По-видимому, искусство наше творит ныне исключительно методом
исчерпания. Оно ушло в эксперименты, которым придется еще подводить итог.
Нет, следственно, ничего, что представлялось бы столь ему чуждым, и,
может быть, ничего столь для нас непосильного, как те мощные декоративные
композиции, одновременно свободные и изощренные, какие встречаются в виллах
Венеции.
Работы эти, относящиеся к легендарной эпохе живописи, требуют
совокупности условий, которая в наши дни почти невозможна. Они предполагают
абсолютное знание художником своего ремесла -- знание, ставшее второю его
натурой. Ему необходима высшая виртуозность. Но, с другой стороны, чтобы
дать этому воплощенному мастерству место и возможность себя проявить,
обстоятельства социальной жизни должны допускать и поддерживать
существование некоей аристократии, которая не испытывает недостатка в
средствах, отнюдь не лишена вкуса и не стесняется своей роскоши.

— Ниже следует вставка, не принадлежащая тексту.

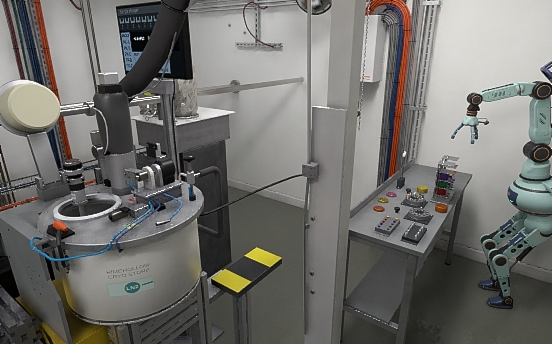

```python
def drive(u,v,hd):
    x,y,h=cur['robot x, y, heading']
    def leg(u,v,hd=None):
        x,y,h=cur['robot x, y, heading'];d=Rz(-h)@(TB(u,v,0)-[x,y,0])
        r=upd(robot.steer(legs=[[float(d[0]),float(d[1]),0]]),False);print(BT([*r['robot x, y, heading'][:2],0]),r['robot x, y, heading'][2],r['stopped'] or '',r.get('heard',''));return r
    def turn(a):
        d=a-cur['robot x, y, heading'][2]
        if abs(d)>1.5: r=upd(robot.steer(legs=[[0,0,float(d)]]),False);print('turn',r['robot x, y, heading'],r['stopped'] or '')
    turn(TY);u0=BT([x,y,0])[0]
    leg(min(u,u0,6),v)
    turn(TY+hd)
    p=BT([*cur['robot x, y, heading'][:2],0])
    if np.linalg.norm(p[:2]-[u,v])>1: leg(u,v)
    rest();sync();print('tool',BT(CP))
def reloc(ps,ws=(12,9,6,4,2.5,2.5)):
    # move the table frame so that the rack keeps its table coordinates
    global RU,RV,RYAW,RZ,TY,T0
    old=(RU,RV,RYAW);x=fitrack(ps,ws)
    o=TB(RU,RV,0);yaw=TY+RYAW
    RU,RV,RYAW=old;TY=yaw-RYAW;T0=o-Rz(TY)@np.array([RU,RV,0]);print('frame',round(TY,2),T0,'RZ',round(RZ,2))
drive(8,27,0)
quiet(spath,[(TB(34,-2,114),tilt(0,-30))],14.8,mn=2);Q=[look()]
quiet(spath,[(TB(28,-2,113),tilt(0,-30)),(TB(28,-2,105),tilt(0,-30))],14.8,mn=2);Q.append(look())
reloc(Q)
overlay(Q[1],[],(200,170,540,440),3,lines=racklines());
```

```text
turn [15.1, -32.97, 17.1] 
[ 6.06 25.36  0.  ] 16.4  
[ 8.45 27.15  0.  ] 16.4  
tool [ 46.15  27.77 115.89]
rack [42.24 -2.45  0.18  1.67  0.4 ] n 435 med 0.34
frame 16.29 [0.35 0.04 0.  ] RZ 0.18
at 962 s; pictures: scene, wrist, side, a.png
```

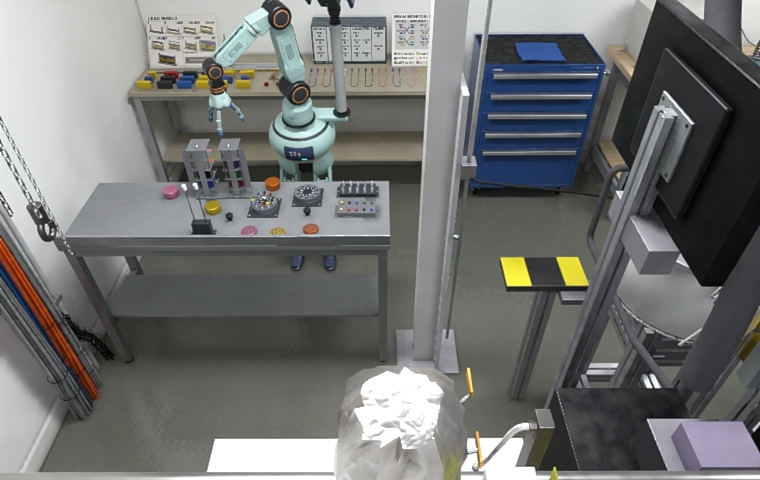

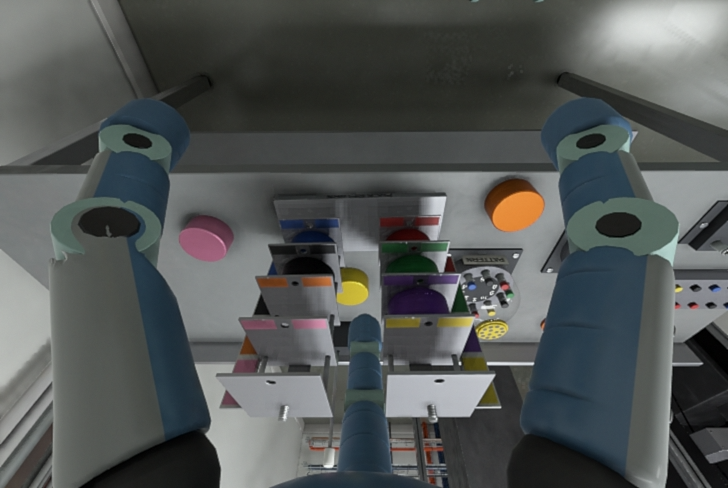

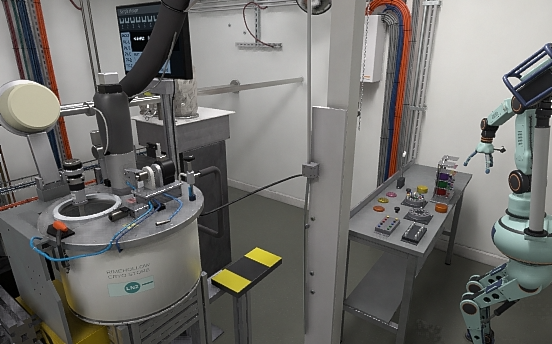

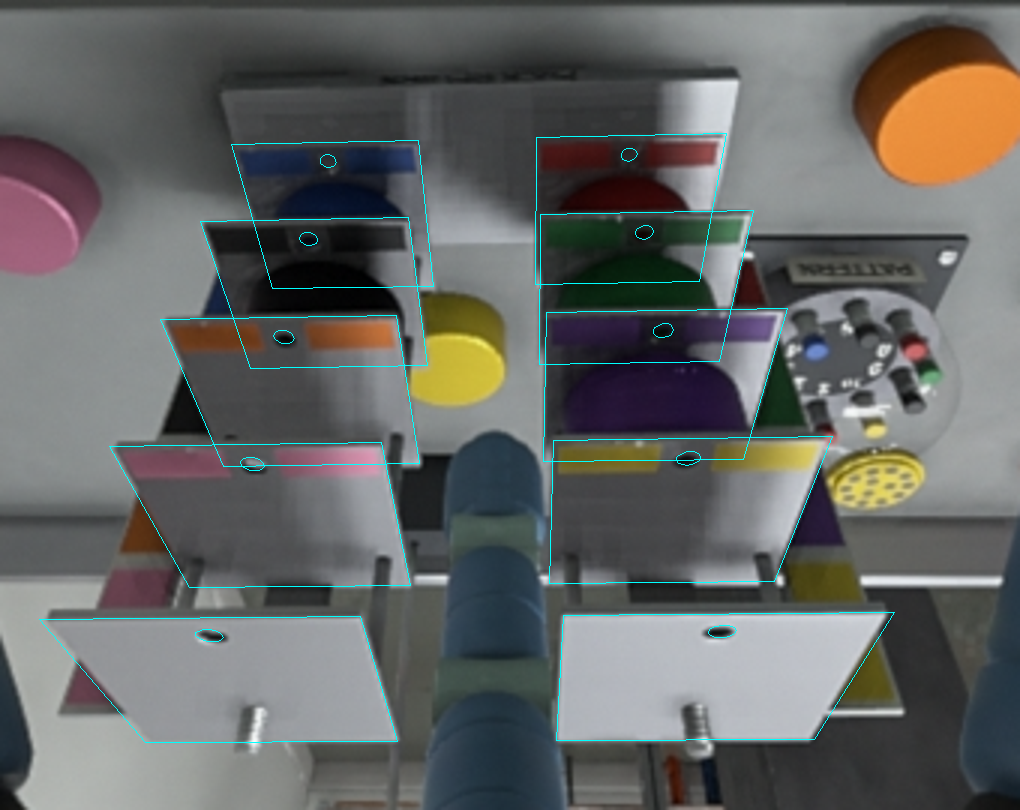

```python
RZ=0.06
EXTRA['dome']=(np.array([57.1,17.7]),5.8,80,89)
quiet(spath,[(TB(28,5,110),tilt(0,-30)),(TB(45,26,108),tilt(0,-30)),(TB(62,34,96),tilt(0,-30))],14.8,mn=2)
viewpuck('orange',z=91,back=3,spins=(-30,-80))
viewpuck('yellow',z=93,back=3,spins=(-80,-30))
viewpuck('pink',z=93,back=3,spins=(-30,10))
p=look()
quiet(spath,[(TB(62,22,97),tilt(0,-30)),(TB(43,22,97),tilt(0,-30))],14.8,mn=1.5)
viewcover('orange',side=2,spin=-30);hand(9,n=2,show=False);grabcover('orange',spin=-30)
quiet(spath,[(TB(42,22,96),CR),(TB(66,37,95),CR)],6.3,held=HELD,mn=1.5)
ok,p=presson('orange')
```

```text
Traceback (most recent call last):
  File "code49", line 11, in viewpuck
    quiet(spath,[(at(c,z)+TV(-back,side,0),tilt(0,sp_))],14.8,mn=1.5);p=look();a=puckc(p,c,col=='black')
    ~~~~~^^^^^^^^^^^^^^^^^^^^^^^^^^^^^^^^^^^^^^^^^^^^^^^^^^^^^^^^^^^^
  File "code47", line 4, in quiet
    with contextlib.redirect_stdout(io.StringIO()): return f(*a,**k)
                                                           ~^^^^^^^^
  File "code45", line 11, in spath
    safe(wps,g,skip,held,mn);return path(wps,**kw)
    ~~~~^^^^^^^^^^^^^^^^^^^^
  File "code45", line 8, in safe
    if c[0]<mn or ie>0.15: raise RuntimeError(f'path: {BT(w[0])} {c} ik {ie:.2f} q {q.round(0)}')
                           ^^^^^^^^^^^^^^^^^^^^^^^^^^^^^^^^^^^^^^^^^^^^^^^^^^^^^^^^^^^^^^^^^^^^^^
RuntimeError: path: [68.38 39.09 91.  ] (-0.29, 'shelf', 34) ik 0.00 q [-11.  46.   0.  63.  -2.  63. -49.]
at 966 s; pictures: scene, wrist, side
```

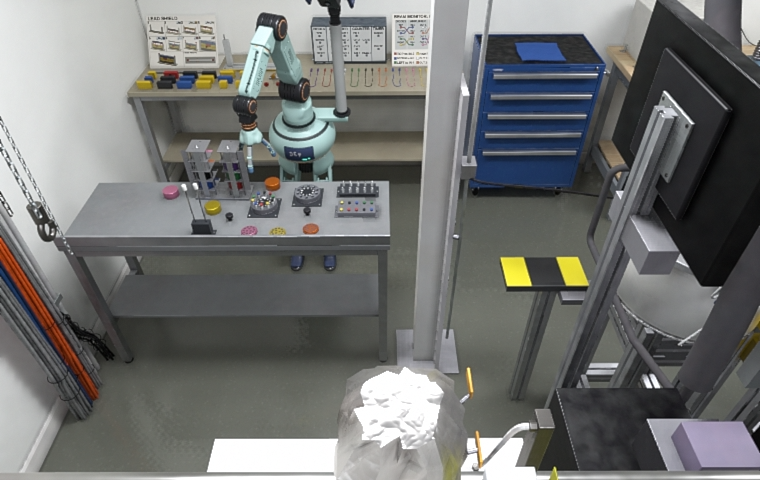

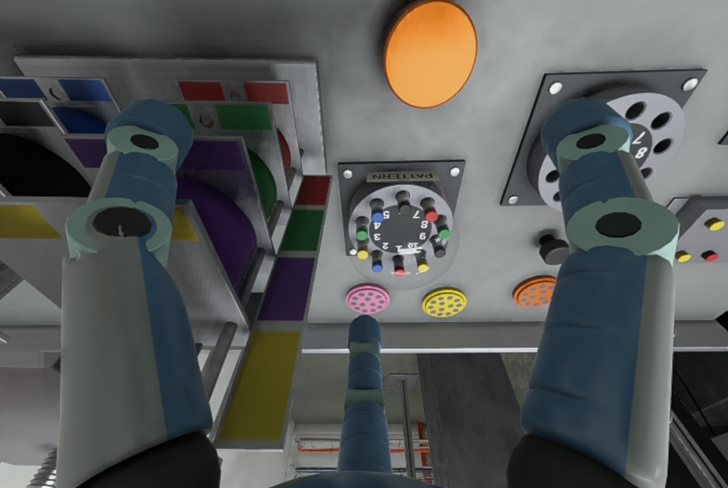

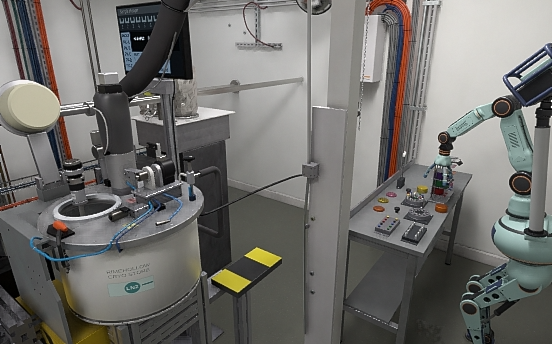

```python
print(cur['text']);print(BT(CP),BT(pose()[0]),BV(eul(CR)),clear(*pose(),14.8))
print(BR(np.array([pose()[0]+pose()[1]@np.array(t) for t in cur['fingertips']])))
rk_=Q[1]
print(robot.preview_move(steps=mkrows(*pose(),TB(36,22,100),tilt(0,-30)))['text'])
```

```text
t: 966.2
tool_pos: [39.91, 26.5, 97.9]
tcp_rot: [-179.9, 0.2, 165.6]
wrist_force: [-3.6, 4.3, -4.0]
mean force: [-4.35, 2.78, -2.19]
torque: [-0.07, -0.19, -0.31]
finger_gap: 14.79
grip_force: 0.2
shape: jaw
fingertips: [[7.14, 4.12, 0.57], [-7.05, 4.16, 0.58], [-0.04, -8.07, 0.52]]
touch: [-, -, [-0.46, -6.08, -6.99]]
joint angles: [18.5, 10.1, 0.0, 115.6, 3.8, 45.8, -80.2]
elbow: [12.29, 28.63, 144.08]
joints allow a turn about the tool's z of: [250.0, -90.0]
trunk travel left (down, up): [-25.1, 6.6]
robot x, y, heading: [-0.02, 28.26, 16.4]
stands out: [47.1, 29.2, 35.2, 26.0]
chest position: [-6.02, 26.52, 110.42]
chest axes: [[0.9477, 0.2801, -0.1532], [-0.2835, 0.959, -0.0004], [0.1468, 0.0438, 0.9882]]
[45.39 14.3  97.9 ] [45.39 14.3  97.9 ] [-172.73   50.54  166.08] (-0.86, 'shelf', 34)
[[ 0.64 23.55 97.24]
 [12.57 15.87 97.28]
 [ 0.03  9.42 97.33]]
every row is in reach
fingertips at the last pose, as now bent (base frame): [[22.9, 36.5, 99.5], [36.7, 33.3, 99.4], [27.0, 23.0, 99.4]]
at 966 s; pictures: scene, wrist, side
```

Во времена, когда все эти условия сошлись, родилось целое искусство
избыточности. Рубенс был, конечно же, самым ослепительным его героем; но
уже раньше, в долине, орошаемой водами Бренты, на потолках и стенах
прославленных Палладиевых вилл, Веронезе и ученики его проявили во всей
полноте свои изумительные таланты.
В то время как замкнутое в себе, простое и "строгое" искусство пейзажа
или натюрморта, по-видимому, исчерпывает притязания, а то и возможности
живописи наших дней, эти поразительные существа расточали себя в
бесчисленных образах. Обнаженные -- десятками групп; ландшафты, здания,
животные -- самого разного вида; а в качестве натюрмортов -- горы цветов и
плодов, груды инструментов, оружия... Всех этих персонажей и все эти
предметы они сочетали в оживленных и звонких композициях, щедрой рукой
рассыпая богов, нимф, героев и декорации, полные благородного изящества и
восхитительной выдумки.
Но мало того: они совершали эти чудеса посредством рискованнейшего
средства. Они пользовались безжалостной техникой, которая не терпит ни
отделки, ни переписки, ни колебаний, ни даже тщательности, в которой нет
места эскизу и подготовке и которая странным образом подчиняет дерзостный
жест художника механическим жестам штукатура, чья лопатка кладет и
распластывает перед кистью, готовой сразу писать, малые куски поверхности,
призванной к жизни.
Фреска требует импровизации. Импровизация же предполагает прежде всего
глубокое освоение, доступный, надежный запас наиточнейших средств и
приемов, а также способность мгновенно воскрешать в памяти необходимые
формы.
Идет ли речь о перспективе или анатомии, об искусстве цветовых
контрастов, размещения масс, светотени, частные трудности, с ними
связанные, не должны задерживать движение мастера, сковывать его действия,
когда он постепенно записывает площадь сырой штукатурки, последовательно
завоевывая и населяя пустоту.
Замечательные дарования Паоло Веронезе с особенной щедростью
проявились в украшении вилл, которые Палладио и Сансовино строили для
богатых патрициев. Мудрые мужи Республики умели дарить воображение
живописцев широким и ослепительным гостеприимством. Они любили смотреть, как
обступал их со всех сторон карнавально-мифический мир, и встречать над
собою, в прорвавшихся небесах, целый сонм олимпийских божеств, -- как если
бы к ним въезжал блестящий кортеж именитых гостей.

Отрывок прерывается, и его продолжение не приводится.